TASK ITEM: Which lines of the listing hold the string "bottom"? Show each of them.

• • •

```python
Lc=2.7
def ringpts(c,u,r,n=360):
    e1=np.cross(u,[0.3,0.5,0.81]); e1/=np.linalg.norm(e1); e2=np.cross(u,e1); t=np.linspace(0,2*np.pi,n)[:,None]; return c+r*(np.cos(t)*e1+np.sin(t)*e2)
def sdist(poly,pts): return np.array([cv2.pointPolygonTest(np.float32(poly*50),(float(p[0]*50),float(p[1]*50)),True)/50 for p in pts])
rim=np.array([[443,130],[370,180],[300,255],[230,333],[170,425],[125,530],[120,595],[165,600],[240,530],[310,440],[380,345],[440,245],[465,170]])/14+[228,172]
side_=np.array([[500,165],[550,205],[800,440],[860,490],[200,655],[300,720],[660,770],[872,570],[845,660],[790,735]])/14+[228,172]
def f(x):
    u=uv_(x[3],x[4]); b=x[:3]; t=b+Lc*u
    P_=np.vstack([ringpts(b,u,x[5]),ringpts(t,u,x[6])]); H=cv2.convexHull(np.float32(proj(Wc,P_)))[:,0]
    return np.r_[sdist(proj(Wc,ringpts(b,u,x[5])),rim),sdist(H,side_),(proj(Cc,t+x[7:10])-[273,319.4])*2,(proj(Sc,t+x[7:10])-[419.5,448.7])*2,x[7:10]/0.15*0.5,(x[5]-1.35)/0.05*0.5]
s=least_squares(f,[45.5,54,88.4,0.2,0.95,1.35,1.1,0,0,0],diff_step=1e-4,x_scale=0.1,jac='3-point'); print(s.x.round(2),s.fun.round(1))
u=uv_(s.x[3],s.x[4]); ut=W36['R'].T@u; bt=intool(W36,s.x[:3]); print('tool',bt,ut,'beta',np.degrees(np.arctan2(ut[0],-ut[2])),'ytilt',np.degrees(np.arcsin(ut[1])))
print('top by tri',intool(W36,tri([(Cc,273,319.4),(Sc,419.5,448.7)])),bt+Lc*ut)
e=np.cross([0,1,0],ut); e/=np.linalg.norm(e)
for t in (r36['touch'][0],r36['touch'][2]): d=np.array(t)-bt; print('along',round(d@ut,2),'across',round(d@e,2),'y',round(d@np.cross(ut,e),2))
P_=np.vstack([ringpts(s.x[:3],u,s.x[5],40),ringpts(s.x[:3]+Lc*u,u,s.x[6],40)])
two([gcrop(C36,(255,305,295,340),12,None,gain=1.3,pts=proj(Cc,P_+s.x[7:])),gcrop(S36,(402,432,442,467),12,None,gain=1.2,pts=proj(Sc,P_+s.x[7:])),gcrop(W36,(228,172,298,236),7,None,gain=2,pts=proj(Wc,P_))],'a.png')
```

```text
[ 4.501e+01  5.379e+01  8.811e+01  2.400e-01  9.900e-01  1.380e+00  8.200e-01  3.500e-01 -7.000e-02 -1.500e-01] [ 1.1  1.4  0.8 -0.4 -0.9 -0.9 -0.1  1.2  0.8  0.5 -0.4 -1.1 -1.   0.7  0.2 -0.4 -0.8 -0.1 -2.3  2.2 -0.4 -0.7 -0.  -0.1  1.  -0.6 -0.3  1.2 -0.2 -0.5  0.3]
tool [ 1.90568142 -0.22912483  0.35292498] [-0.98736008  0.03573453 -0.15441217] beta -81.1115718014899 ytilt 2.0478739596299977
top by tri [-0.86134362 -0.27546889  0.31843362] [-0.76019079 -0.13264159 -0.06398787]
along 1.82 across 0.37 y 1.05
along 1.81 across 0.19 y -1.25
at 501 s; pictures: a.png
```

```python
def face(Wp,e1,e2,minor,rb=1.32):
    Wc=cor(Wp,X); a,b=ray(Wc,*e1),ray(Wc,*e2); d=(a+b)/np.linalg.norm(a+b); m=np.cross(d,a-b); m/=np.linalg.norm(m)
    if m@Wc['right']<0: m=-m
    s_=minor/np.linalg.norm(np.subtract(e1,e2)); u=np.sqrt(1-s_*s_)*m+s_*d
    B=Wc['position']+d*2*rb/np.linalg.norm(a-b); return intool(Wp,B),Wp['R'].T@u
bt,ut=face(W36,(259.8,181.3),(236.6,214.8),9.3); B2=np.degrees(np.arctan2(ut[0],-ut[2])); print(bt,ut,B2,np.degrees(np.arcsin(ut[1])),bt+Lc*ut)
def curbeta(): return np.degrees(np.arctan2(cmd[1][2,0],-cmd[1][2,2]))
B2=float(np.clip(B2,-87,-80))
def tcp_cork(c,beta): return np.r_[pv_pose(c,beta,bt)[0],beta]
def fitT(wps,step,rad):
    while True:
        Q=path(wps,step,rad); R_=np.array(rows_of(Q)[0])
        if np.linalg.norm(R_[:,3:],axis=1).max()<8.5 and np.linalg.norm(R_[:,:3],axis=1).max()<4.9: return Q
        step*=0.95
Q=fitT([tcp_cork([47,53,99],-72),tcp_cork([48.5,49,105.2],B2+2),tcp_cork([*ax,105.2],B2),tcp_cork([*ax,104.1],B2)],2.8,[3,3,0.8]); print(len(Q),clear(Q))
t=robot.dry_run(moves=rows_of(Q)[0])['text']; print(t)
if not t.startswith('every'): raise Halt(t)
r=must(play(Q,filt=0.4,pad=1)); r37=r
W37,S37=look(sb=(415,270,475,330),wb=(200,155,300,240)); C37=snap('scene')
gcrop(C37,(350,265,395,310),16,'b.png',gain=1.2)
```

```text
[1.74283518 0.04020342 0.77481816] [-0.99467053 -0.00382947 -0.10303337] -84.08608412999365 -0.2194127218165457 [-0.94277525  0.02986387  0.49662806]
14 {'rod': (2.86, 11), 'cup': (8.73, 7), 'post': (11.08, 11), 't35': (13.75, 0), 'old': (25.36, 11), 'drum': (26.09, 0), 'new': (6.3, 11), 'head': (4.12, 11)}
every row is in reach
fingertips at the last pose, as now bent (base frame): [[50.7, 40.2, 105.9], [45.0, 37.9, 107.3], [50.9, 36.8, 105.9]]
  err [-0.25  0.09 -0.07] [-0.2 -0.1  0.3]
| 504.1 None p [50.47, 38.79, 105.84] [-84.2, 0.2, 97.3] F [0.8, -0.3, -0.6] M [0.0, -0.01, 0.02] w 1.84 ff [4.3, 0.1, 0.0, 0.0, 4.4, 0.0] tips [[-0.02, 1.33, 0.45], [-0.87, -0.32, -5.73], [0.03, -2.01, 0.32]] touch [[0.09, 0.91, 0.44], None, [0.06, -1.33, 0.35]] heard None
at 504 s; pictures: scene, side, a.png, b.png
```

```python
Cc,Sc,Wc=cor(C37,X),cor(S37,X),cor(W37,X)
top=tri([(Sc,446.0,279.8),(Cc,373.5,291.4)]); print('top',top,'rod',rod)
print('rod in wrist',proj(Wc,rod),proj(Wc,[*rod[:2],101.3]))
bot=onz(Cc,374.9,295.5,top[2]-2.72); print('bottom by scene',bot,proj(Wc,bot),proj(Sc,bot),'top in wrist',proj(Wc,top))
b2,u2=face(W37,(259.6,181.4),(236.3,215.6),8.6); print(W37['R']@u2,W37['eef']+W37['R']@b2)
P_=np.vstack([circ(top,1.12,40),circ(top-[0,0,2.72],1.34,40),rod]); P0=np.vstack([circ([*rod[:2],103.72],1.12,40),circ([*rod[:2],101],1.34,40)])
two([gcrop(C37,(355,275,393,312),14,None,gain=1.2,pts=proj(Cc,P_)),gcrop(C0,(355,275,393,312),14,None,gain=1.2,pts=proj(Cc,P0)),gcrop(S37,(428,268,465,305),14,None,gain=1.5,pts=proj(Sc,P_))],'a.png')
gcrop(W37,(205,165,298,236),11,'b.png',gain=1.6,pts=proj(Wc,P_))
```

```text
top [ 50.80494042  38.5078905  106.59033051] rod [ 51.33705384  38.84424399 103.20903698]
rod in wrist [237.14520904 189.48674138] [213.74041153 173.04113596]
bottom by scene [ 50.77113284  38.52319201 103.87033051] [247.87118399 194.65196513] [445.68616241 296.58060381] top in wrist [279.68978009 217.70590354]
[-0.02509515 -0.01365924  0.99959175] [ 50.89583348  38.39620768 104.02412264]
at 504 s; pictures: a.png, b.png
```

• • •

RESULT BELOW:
bot=onz(Cc,374.9,295.5,top[2]-2.72); print('bottom by scene',bot,proj(Wc,bot),proj(Sc,bot),'top in wrist',proj(Wc,top))
bottom by scene [ 50.77113284  38.52319201 103.87033051] [247.87118399 194.65196513] [445.68616241 296.58060381] top in wrist [279.68978009 217.70590354]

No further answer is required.